On ne serait pas dans une exposition animalière ? Thierry Breton, sous prétexte de communion avec la nature nous offrirait une nature sous condition ? Dans le droit fil de la création pure, il dirait que ce qu’il prend à la nature, il le rend après l’avoir renommé. Restitué à elle-même ? Ou plus simplement : à nous ! C’est ainsi que les portraits de daurade, de poisson sabre et de mulet, nous plonge en mer profonde. "Portrait de rascasse décharnée", parmi les œuvres qui ne sont pas émaillées, est livrée brute et abrupte, taillée dans la terre, sans délicatesse de glaçure.  Il nous les rend proche, à nous qui oublions insensiblement qui ils sont.

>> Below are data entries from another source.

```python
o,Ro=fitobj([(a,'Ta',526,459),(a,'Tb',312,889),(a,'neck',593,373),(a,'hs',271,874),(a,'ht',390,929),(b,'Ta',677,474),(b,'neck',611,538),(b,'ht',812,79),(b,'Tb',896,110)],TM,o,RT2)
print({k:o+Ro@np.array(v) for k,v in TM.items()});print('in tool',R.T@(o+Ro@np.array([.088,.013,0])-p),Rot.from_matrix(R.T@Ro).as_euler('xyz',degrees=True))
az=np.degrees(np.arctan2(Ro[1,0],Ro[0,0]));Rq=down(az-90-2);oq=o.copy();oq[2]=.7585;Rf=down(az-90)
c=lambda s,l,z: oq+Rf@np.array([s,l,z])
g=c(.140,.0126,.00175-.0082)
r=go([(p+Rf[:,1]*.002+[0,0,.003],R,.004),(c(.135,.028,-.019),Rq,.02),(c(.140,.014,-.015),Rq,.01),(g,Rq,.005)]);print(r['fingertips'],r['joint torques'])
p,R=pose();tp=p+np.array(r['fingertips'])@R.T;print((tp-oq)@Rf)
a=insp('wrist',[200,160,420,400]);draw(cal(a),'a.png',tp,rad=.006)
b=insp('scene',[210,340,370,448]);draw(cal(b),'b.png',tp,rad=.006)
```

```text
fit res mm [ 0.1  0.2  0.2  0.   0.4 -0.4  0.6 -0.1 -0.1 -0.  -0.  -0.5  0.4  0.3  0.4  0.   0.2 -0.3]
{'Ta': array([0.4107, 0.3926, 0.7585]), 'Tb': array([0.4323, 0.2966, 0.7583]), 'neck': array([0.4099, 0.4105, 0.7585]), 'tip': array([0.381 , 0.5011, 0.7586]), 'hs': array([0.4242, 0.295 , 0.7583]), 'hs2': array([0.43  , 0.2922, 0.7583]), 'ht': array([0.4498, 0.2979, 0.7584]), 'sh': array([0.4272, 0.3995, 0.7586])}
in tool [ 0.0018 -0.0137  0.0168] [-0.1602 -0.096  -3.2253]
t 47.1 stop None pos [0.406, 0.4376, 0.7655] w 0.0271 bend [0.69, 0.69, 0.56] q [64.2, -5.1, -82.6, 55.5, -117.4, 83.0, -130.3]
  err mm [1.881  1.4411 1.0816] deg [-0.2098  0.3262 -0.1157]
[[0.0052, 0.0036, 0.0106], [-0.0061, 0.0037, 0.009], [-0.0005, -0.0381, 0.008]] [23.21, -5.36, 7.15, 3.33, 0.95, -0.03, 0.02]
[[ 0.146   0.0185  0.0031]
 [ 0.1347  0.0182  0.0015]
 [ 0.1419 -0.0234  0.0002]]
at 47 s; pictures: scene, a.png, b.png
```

Thierry Breton évolue dans la réalité la plus stricte et les rêveries tirées de glaçures incertaines... Il n’y a pas chimères dans son œuvre, le vivant est suffisamment riche et surprenant pour qu’il ne soit pas nécessaire d’ajouter un zest d’épouvante et une once de surnaturel. Mais il faut peut-être le dire à l’artiste : les glaçures ne créent pas une séparation aimable entre l’œuvre et ses regardeurs ! Elles sont un appel à ces derniers. Elles lui disent de venir plus prés des couleurs et d'éprouver leur douceur. On peut connaître les formes par le toucher. Le regard alors ne serait là que pour ajouter un plaisir, pas pour connaître l’essentiel.